The father also challenges, as stale and clearly erroneous, the judge's findings regarding his supervised visits with the children. In support of his position the father correctly points out that the judge mistakenly wrote that an incident in which he failed to comfort one of the children after the child had tripped and cut his head occurred during a November of 2014 visit, when this incident actually took place in November of 2013, prior to the father's participation in the Nurturing Father's group. See note 5, supra . This error, however, appears to be no more than a scrivener's mistake, as the correct date is included in the judge's findings of fact. In any event, even after the father completed the Nurturing Father's program, there remained concern over his visits with the children because of inappropriate comments the father made to the children during a later visit.

We also see no merit to the father's assertion that the judge erroneously characterized the father's style of play with the children during the visits as "not healthy." Even if we were to assume without deciding that the judge lacked a basis to find the play style unhealthy, these visits were clearly not the deciding factor in his finding of unfitness, as the judge, nevertheless, determined that semiannual posttermination visitation with the father served the children's best interests.

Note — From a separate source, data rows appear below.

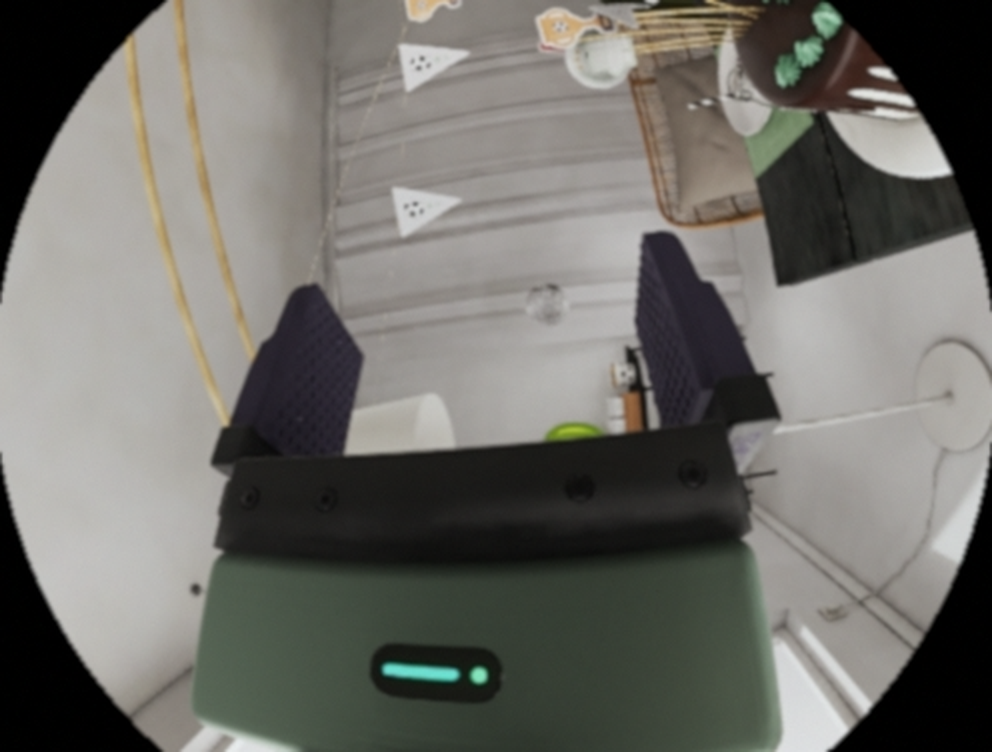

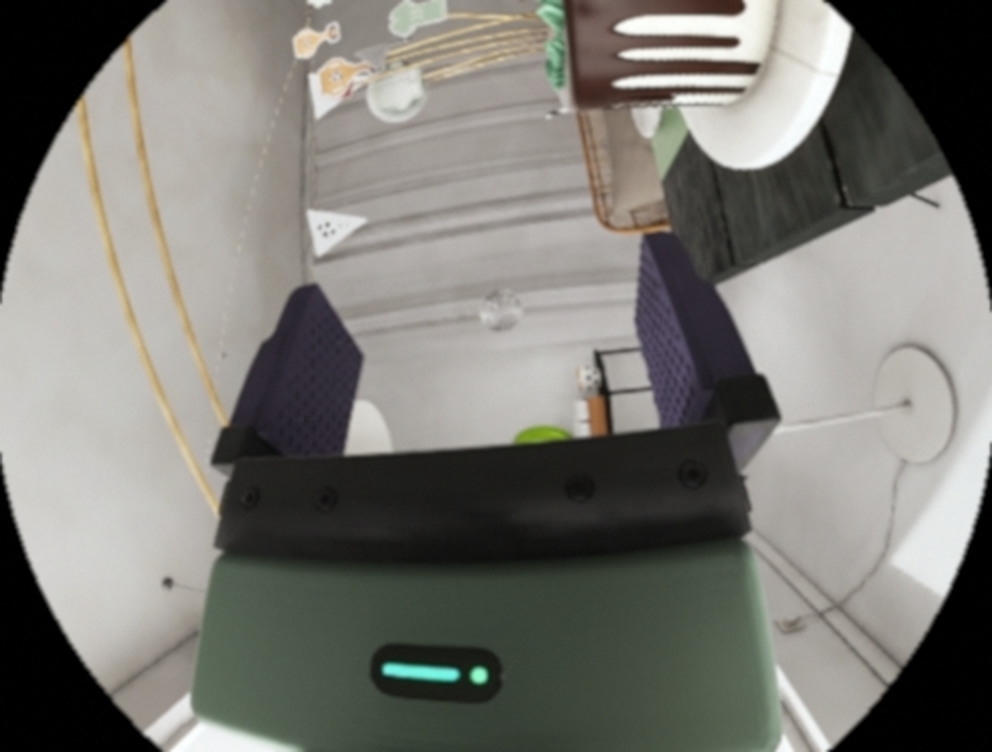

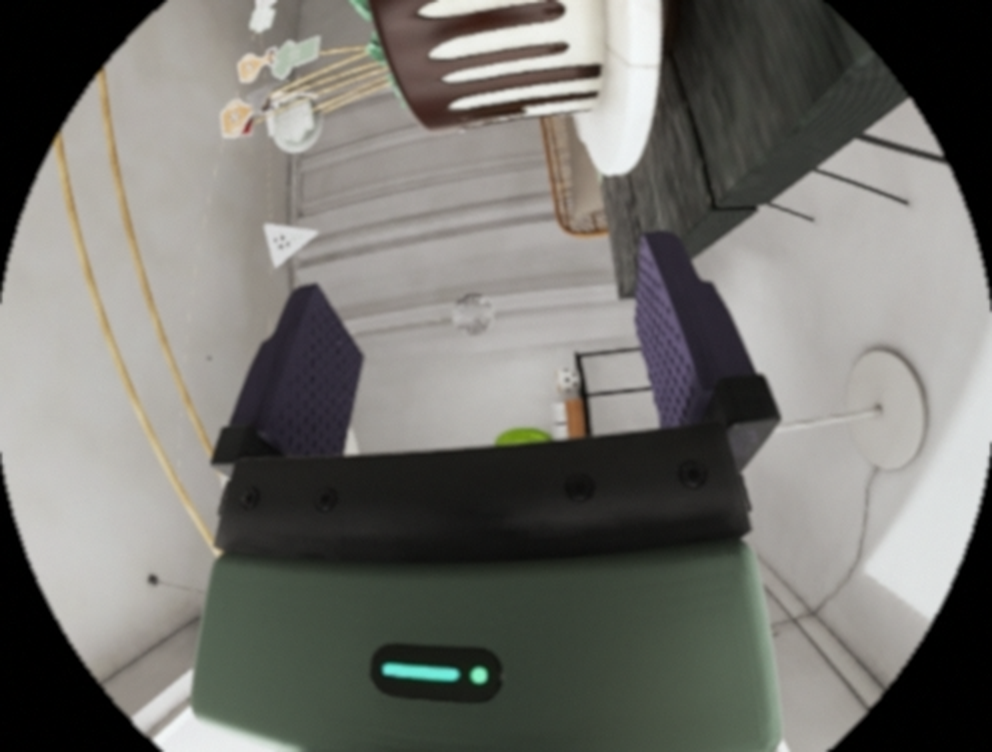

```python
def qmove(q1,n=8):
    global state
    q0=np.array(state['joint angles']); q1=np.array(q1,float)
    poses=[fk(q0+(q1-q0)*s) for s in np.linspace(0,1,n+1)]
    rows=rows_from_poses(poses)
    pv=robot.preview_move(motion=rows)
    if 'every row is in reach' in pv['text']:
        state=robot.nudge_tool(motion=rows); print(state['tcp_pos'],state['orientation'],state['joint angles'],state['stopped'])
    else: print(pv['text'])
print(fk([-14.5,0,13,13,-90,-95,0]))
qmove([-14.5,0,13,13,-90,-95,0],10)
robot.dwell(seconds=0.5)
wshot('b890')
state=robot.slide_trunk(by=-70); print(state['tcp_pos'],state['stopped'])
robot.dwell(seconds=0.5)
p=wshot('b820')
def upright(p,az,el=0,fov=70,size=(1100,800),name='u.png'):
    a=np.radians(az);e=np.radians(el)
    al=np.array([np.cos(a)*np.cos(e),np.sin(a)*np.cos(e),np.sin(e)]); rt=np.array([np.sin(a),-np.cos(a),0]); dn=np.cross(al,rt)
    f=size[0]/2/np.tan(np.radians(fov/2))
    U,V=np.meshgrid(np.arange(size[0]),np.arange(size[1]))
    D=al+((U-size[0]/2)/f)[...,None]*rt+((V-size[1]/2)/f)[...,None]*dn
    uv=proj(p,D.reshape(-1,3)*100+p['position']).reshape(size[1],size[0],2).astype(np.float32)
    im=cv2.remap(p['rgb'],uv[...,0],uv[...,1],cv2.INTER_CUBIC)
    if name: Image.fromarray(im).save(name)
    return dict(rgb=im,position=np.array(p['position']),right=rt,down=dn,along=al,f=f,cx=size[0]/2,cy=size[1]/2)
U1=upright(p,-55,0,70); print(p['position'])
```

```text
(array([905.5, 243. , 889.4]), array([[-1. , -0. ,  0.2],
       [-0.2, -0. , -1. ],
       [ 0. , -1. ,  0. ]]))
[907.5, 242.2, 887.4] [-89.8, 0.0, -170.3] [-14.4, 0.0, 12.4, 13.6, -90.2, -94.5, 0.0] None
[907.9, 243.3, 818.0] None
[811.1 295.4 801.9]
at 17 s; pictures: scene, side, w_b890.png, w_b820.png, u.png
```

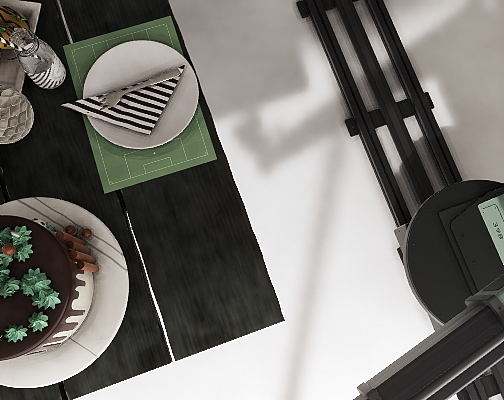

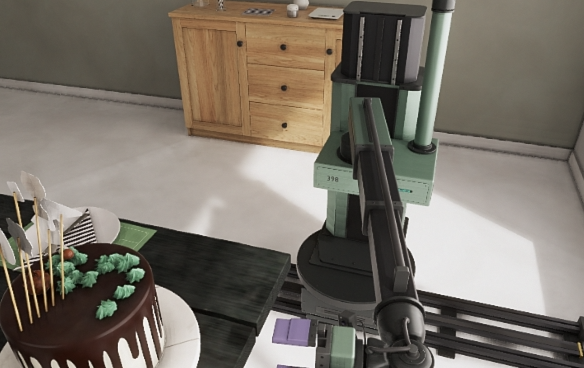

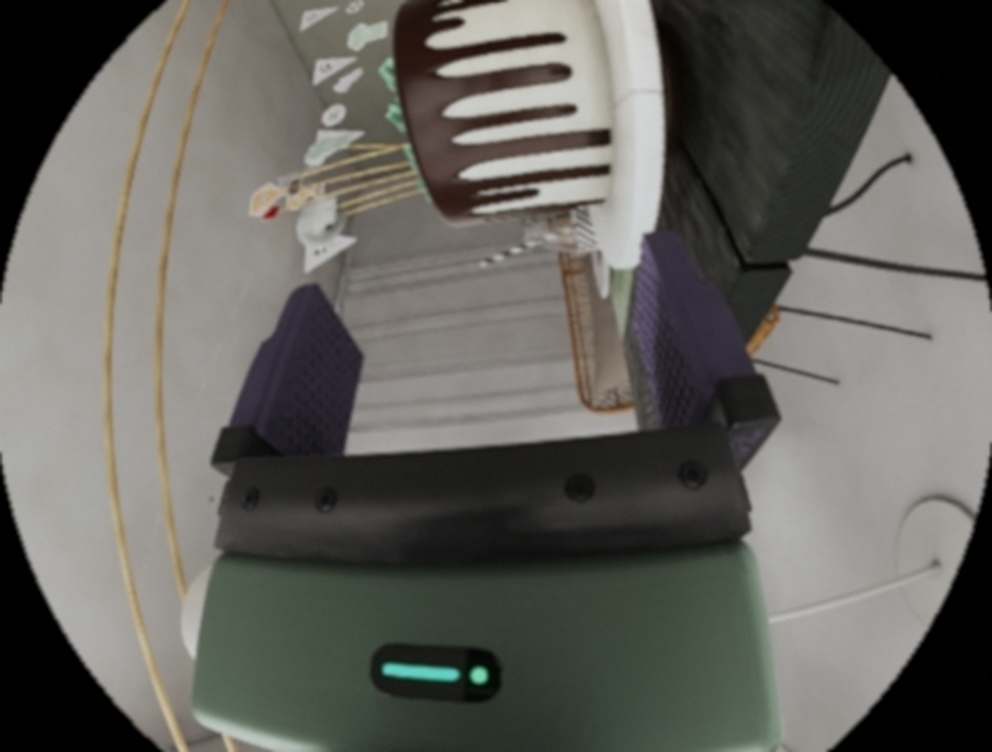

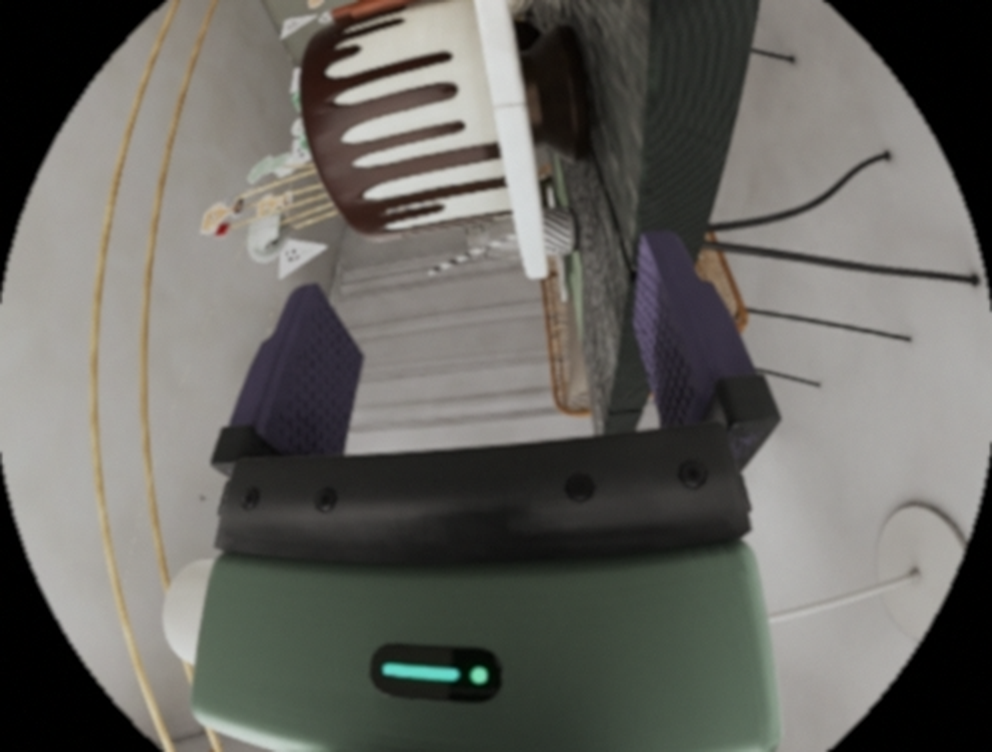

The judge based his decision on a variety of supported factors, including the fact that the father's lack of "insight into the issues involving his children" made him unfit to assume parental responsibility.

There is likewise no merit to the father's challenge to the judge's finding that the father did not have stable housing. This is not a situation in which the lack of stable housing was the sole basis for the determination of unfitness. Contrast Adoption of Linus , 73 Mass. App. Ct. 815, 821 (2009). Rather, the judge considered that, in addition to the father's lack of insight, he had no plan for care of the children. While the father testified that his mother could move out of her apartment to make room for him and the children to live there, his proposal still showed that he had no set plan in place. Moreover, the judge was not required to credit the father's testimony.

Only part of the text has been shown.